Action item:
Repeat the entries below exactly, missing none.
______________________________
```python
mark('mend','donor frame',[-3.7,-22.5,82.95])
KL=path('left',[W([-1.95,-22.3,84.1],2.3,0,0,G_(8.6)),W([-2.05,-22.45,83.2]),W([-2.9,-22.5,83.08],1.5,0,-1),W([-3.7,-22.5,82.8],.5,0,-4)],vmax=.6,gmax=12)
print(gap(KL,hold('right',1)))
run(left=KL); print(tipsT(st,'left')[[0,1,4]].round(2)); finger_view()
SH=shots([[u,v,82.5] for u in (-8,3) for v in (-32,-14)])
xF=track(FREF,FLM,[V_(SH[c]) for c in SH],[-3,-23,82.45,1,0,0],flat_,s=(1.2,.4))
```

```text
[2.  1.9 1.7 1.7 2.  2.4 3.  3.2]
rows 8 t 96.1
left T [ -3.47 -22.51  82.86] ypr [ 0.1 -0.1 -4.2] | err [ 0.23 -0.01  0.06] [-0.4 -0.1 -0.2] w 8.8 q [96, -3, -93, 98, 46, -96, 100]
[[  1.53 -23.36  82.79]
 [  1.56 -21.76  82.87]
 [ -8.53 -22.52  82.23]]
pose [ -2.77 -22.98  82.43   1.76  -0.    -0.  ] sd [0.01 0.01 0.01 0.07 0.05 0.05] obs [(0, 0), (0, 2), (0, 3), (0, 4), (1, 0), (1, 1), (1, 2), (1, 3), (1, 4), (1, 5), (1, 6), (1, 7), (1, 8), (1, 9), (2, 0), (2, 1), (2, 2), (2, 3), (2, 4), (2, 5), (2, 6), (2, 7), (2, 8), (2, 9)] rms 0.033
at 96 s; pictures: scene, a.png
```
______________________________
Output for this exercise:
```python
mark('mend','donor frame',[-3.7,-22.5,82.95])
KL=path('left',[W([-1.95,-22.3,84.1],2.3,0,0,G_(8.6)),W([-2.05,-22.45,83.2]),W([-2.9,-22.5,83.08],1.5,0,-1),W([-3.7,-22.5,82.8],.5,0,-4)],vmax=.6,gmax=12)
print(gap(KL,hold('right',1)))
run(left=KL); print(tipsT(st,'left')[[0,1,4]].round(2)); finger_view()
SH=shots([[u,v,82.5] for u in (-8,3) for v in (-32,-14)])
xF=track(FREF,FLM,[V_(SH[c]) for c in SH],[-3,-23,82.45,1,0,0],flat_,s=(1.2,.4))
```

```text
[2.  1.9 1.7 1.7 2.  2.4 3.  3.2]
rows 8 t 96.1
left T [ -3.47 -22.51  82.86] ypr [ 0.1 -0.1 -4.2] | err [ 0.23 -0.01  0.06] [-0.4 -0.1 -0.2] w 8.8 q [96, -3, -93, 98, 46, -96, 100]
[[  1.53 -23.36  82.79]
 [  1.56 -21.76  82.87]
 [ -8.53 -22.52  82.23]]
pose [ -2.77 -22.98  82.43   1.76  -0.    -0.  ] sd [0.01 0.01 0.01 0.07 0.05 0.05] obs [(0, 0), (0, 2), (0, 3), (0, 4), (1, 0), (1, 1), (1, 2), (1, 3), (1, 4), (1, 5), (1, 6), (1, 7), (1, 8), (1, 9), (2, 0), (2, 1), (2, 2), (2, 3), (2, 4), (2, 5), (2, 6), (2, 7), (2, 8), (2, 9)] rms 0.033
at 96 s; pictures: scene, a.png
```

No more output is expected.